What looked like an easy November schedule turned sour with four straight losses — until Carolina scored eight goals on Monday against Ottawa

Warren Foegele’s goal 44 seconds into Monday’s game against Ottawa set the stage for the Hurricanes’ 8-2 rout of the Senators at PNC Arena. (Karl B. DeBlaker / AP Photo)

RALEIGH — Without a doubt, it felt like a breakthrough.

The Carolina Hurricanes’ 8-2 win over the Ottawa Senators on Monday at PNC Arena seemed to release the building tension that comes with a four-game losing streak, especially one that saw the team struggling to score.

“It’s nice to see the puck go in,” a relieved Rod Brind’Amour said following the win. “The last couple weeks here it’s just been tough sledding to find the back of the net. Tonight, we were able to capitalize on our chances.”

Two nights earlier, Carolina looked lost against the lowly Senators in Ottawa.

Anders Nilsson, a 29-year-old journeyman goalie on his sixth NHL team, made 38 saves in the Hurricanes’ 4-1 loss.

That followed a disheartening loss last Thursday in which Rangers goalie Henrik Lundqvist put on a performance his coach, David Quinn, called the best he’d seen by the future Hall of Famer in his nearly 18 months behind the New York bench.

Coupled with Lundqvist’s heroics were uncharacteristic breakdowns in the Hurricanes’ play. Turnovers, sloppy play and frequent line shuffling were all on display as Brind’Amour looked for answers to his team’s funk.

This wasn’t how November was supposed to go.

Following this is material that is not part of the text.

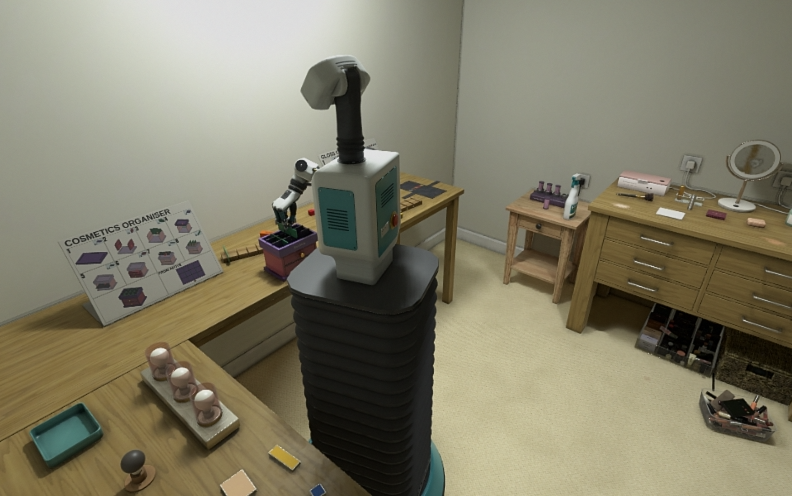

Carolina started the month 8-3-1 and had easily its most friendly scheduling coming up. None of the team’s first 13 opponents in November made the playoffs last season and among them, only Buffalo and Florida looked like teams that could reach the postseason this year. The last two games of November — home against Nashville on Nov. 29 and at Tampa Bay the next night — would snap the Hurricanes back to reality heading toward the holidays.

Instead, the realities of the NHL came at them much sooner.

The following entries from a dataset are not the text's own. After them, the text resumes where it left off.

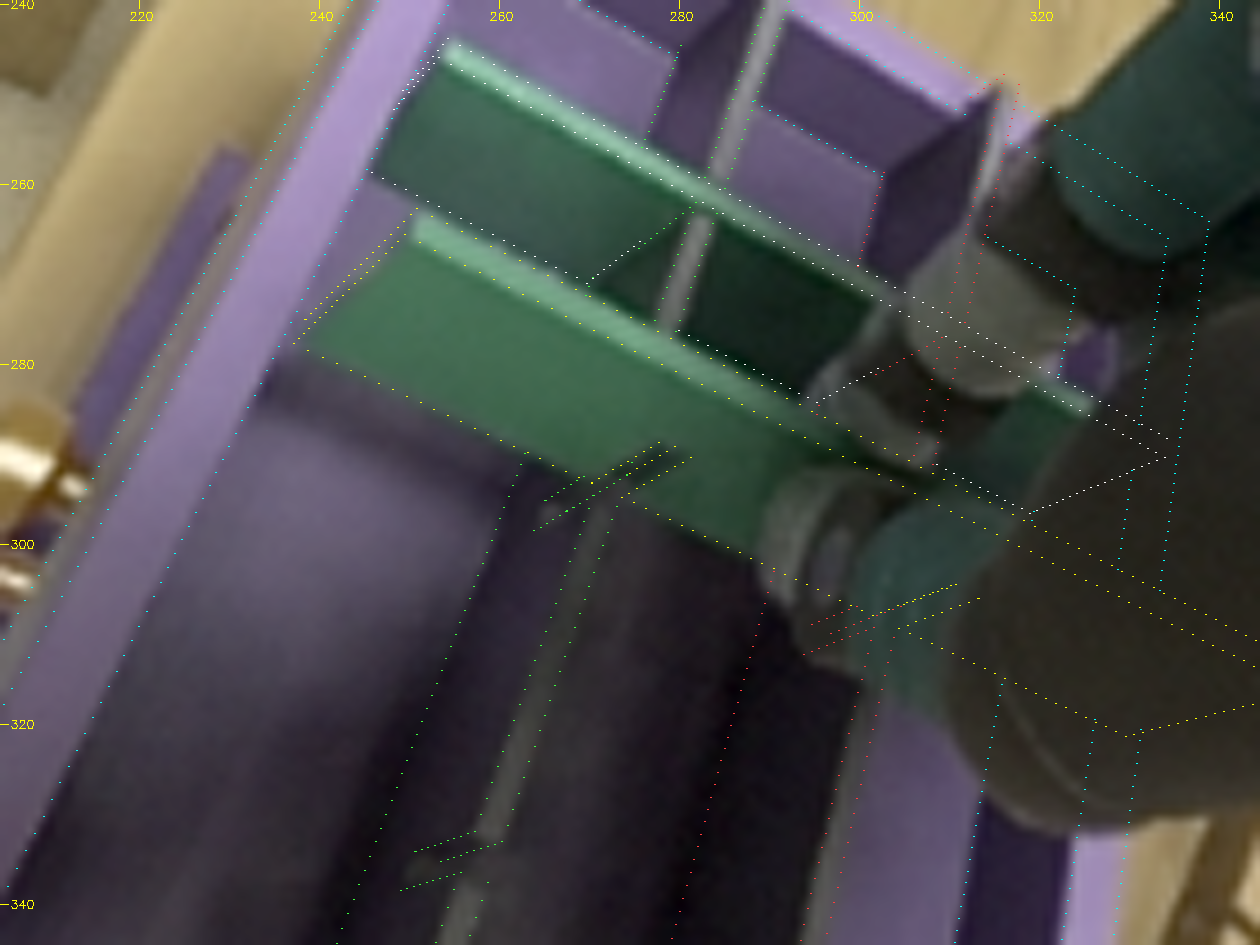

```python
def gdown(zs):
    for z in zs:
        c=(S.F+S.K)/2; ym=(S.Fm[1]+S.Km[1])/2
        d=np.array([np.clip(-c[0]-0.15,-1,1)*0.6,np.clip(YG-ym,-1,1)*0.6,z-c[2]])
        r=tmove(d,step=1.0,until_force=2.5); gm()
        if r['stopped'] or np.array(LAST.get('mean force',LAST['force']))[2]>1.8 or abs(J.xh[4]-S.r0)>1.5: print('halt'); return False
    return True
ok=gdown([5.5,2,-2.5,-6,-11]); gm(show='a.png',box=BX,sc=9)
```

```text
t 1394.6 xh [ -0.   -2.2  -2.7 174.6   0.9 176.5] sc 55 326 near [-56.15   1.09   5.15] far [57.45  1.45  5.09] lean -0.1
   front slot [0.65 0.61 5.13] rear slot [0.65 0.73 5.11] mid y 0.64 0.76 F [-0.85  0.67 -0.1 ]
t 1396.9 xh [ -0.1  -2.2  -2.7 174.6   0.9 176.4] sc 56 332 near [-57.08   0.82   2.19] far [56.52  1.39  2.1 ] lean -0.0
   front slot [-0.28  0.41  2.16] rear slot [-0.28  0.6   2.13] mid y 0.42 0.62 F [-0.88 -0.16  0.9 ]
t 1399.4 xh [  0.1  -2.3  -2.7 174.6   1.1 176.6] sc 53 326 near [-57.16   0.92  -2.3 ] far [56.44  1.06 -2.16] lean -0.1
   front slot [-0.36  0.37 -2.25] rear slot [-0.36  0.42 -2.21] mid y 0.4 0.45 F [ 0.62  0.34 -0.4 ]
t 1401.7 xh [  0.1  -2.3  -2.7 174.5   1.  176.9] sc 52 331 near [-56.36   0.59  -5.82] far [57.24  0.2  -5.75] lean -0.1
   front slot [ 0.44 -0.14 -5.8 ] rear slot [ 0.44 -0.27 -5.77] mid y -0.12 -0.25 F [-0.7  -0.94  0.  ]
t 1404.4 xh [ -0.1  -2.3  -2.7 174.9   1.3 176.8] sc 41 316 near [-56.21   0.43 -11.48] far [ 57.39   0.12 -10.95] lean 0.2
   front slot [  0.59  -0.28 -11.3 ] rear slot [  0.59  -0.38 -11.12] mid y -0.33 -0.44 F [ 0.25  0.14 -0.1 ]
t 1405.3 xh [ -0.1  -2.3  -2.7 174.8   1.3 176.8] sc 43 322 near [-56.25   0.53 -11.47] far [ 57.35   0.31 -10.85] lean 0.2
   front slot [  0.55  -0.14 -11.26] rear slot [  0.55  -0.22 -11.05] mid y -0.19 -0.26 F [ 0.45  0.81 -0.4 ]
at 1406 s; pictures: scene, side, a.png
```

After an easy 7-3 win at home over Detroit to open the month, Carolina dropped games to New Jersey and Philadelphia before losing at home to Lundqvist and the Rangers and then in Ottawa. Carolina managed just seven goals in those four losses and — if you take away the seven-goal game against the Red Wings — had just 23 goals in 11 games since they started the season with a five-game winning streak.

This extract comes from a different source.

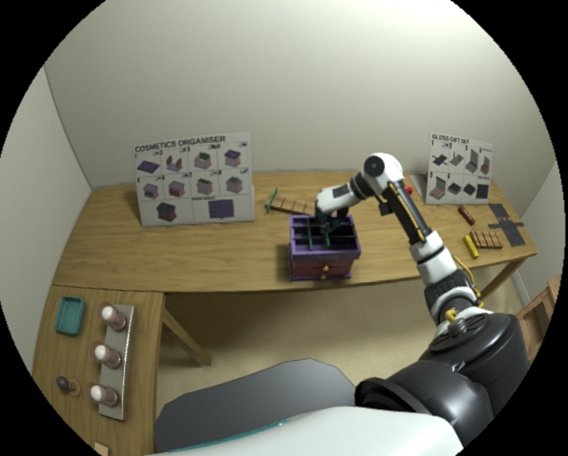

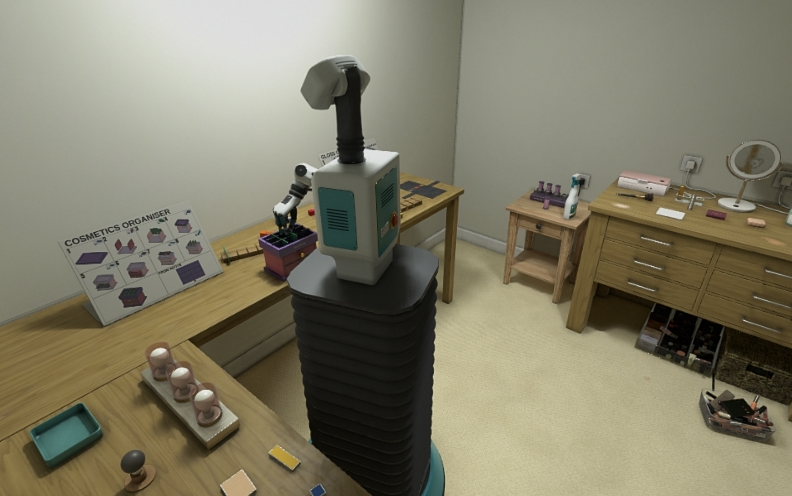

A month of games that was supposed to be about piling up points and creating a cushion for a return trip to the playoffs instead raised questions about whether the Hurricanes were the same team that stormed their way to the Eastern Conference Final last season.

“When you don’t score, it puts a lot of stress on everything, and everything gets magnified,” Brind’Amour said Monday morning before the second Senators game. “Every mistake you make gets magnified because then that becomes the crucial point of the game, versus if you’re scoring a couple here or there, then you don’t talk about, maybe, some of these other mistakes.”

On Monday, “a couple here or there” became a crooked number in all three periods, starting with a goal just 44 seconds in by Warren Foegele and ending with Joel Edmundson — who got both his first and second points with the Hurricanes with third period assists after being held off the scoresheet in his first 17 games with Carolina — ending the barrage with a goal for the second three-point night of his career.

“It’s kind of how it should look when you’re getting a lot of chances,” Brind’Amour said. “You should get a few that kind of bounce your way. I feel like, over these last little stretches, we played pretty well at times and just nothing.”

The six-goal margin of victory marked just the ninth time the Hurricanes have won by that much in a regular season game since the move to Raleigh and the first time in nearly nine years, a 7-1 win over, yes, the Senators on Nov. 17, 2010.

Historically, the Hurricanes haven’t parlayed big victories into long winning streaks. Only once in the other eight times the team has won by six or more did the Hurricanes parlay that into a three-game winning streak. In fact, four of the last five times Carolina has won big like Monday, they followed it up with two consecutive losses.

One night of getting rewarded doesn’t mean everything is automatically fixed.

“It’s not always going to look like that as far as scoring the goals, but I think we definitely got what we deserved tonight,” Brind’Amour said.